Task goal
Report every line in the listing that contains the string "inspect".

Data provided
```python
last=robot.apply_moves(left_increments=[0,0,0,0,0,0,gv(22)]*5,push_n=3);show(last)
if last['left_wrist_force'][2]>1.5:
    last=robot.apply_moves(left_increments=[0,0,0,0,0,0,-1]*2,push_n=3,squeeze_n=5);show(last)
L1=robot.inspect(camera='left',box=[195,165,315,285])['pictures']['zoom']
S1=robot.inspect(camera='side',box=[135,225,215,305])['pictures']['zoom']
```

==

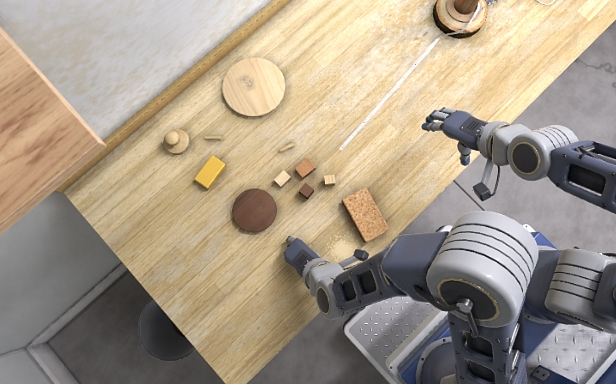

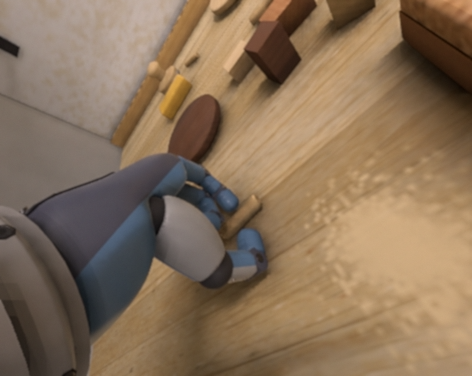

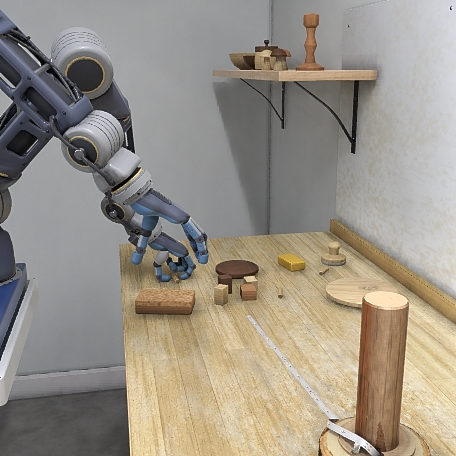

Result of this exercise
L1=robot.inspect(camera='left',box=[195,165,315,285])['pictures']['zoom']
S1=robot.inspect(camera='side',box=[135,225,215,305])['pictures']['zoom']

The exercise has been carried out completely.